You are not, never have, and could never be the beer soaked hooligans of Munich or the white sheet, tattoo scarred thugs of Carolina whom I would still speak with if I could. And you are right, they are only a slim fringe of addled traumatized casualties. I don’t fear them by themselves. I worry some about how they might interact with ANTIFA ninjas who may or not be guided by too much impetuous self important reactivity. (They are a reaction, after all. And I pray they guide themselves with a humane and strategic awareness of how they could be “played” by the same forces which have long generated the divisions of racism, nativism, and fearful intolerance that only benefit the idiot designs of certain elements with irresponsible control over too much concentrated wealth. And yes, this is what I have been talking with you about for a long time before families began being forcible separated on our border.)

What I fear most is your own stance towards Klansman and Neo Nazis whom you rightly deride and disown. But that is not enough. Not when you employ the same tactics of minimization in the face of the clearcut atrocity that took place on our borders. We can agree to pretend to ignore street bullies and internet trolls to avoid intoxicating them with false self importance, but we cannot do the same with the massive Federal Police Force that is ICE. We cannot do the same with the person now entitled by some obscene mishmash of mishap, contrivance, and complacency to be called “the president of the United States of America”. For, you see, I must accuse you of insouciance regarding the forces driving the street thugs, the Federal Police, this administration* and their proposed concentration camps (no matter how air conditioned, well appointed, and chock filled with toys and classroom supplies).

I freely admit I was already on very high alert before the cries of the children stabbed me in the chest.
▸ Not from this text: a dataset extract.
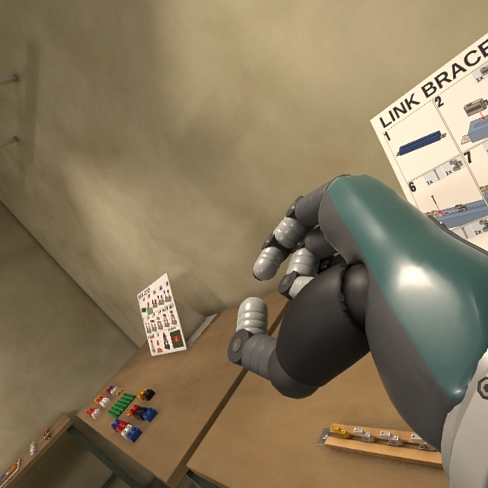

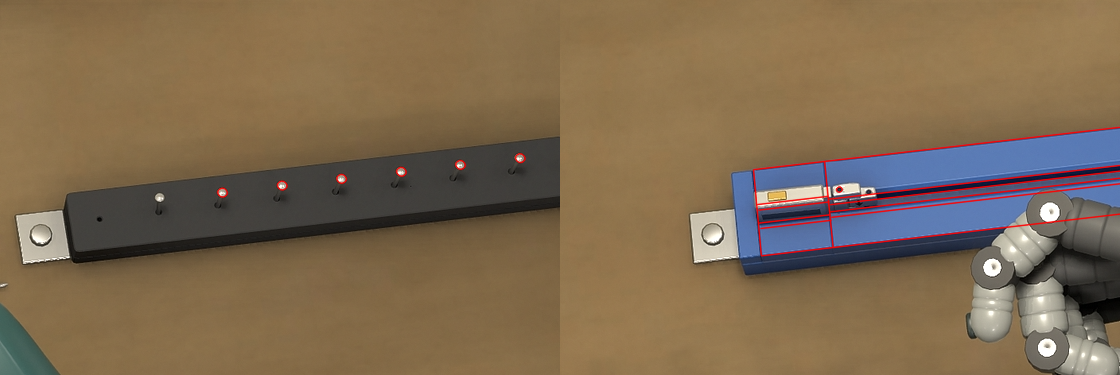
And I do not blame you for the ties and loyalties which make you loathe to consider the implications of this ongoing atrocity (and which even mislead you to deny the word “atrocity” is appropriate.) I will have patience even though I may sometimes seem harsh because the family separations and proposed encampments cannot be isolated from a deeper and wider context even if we only (it would be a fatal mistake) looked no further back than or afield from the current “commander in chief”.

There is certainly quite a lot we need to look at, but now most such matters must now be viewed in the lurid brights and frightening shadows cast by family separations. I will insist upon it. And I hope you will help me respect respect even if certain forms of deference must be put aside to confront the dreadful possibilities that lay ahead.